頭蓋で下顎骨が関節をなすのはどれか (2013年 鍼灸 問題17)
1 × 口蓋骨
口蓋骨は、上顎骨の直後にあって、水平と垂直の板からなるL字型の骨で、左右1対ある。水平板は口蓋の後方部、垂直板は鼻腔の側壁後方部をつくる。口蓋骨の後縁は蝶形骨の翼状突起と連結する。
2 × 上顎骨
上顎骨は、複雑な形をした左右1対の大きな骨である。左右の上顎骨が合して、顔面の中央部を形成することで、眼窩・鼻腔・口蓋の構成に大きく関与する。
眼窩の下壁と鼻腔の側壁をつくるのは体部であり、内部に、大きく広がる上顎洞がある。体部の前方には、眼窩下孔が開く。
体部からは前頭骨と結合する前頭突起、頬骨と結合する頬骨突起、歯の並ぶ歯槽突起、口腔の天井をなす口蓋突起の4つの突起が出る。左右の口蓋突起が合して、骨口蓋の主体をなし、その縫合線の上に切歯孔が開く。また、口蓋突起の後縁では口蓋骨と縫合をなし、縫合部には大口蓋孔が開く。
3 ○ 側頭骨
側頭骨は、頭蓋の外側壁をなす左右1対の複雑な形をした骨である。発生学的には3つの部分、すなわち、鱗部・鼓室部・岩様部からなる。これら3部が癒合して単一の骨となるのは生後1年ほど経ってからである。

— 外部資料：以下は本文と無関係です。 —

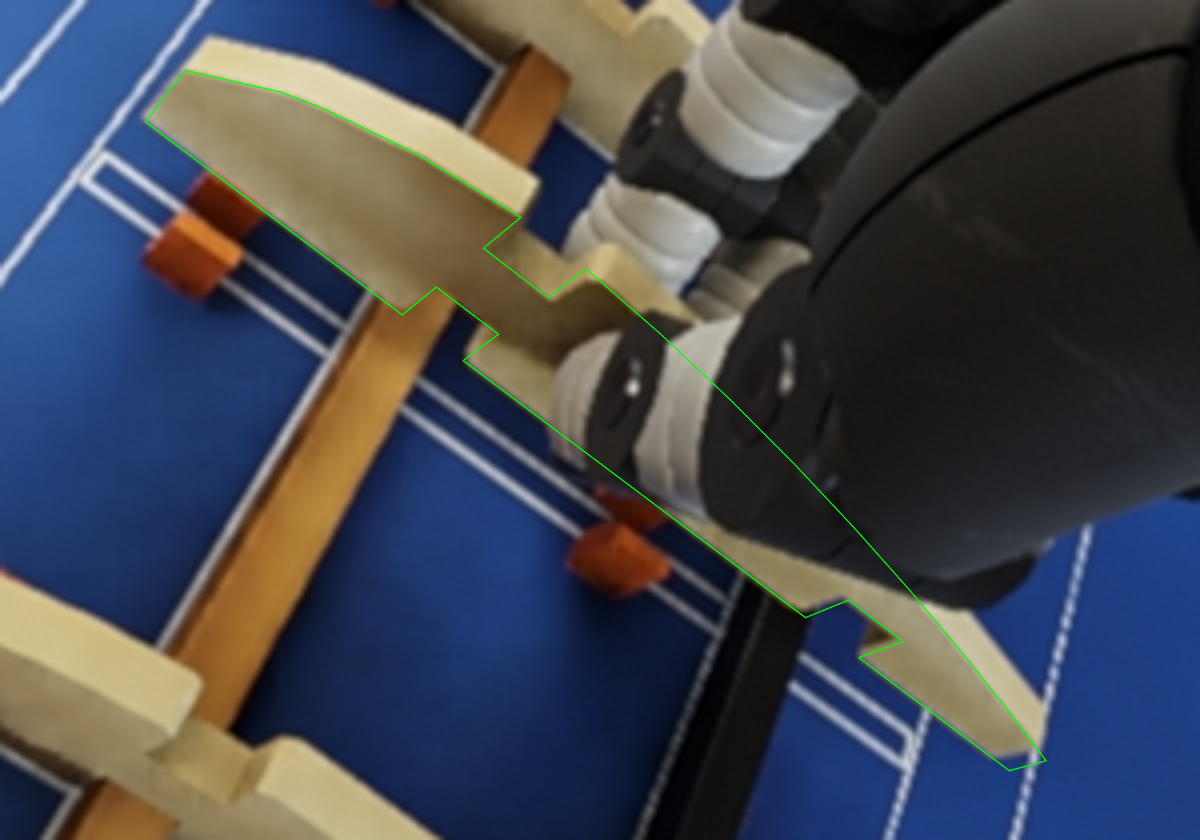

鱗部は、扁平で丸い輪郭を持った“うろこ”のような部分で、外耳孔の上前方部に広がる。上部は鱗状縫合により頭頂骨と接して頭蓋冠の一部をなし、前方部からは、頬骨と結合するための頬骨突起が伸びて、頬骨弓の後半部をなす。頬骨突起の基部下面には下顎窩がある。下顎骨の関節突起の先端が下顎頭して丸くなり、下顎窩にはまって顎関節を形成する。
鼓室部は、雨どいのような半管状の小さな骨で、外耳道および鼓室の底をなす。
岩様部は錐体部と乳突部からなる。錐体部は後頭骨と蝶形骨大翼との間を内側前方に伸び、上面は内頭蓋底の錐体となって隆起して中頭蓋窩と後頭蓋窩を仕切る。表面には内耳孔が開き、内部に内耳(蝸牛・前庭・半規管)をおさめるほか、頸動脈管が貫通する。一方、乳突部は錐体部の外側下方に大きく膨隆して、鱗部の後方に達し、側頭骨外面で乳様突起をつくる。乳様突起は耳の後方に触れ、体表上の目印になるほか、内部には鼓室から続く乳突蜂巣という多数の小胞が広がる。
さらに、岩様部の下面からは、下前方に茎状突起が伸びる。その基部には茎乳突孔が開く。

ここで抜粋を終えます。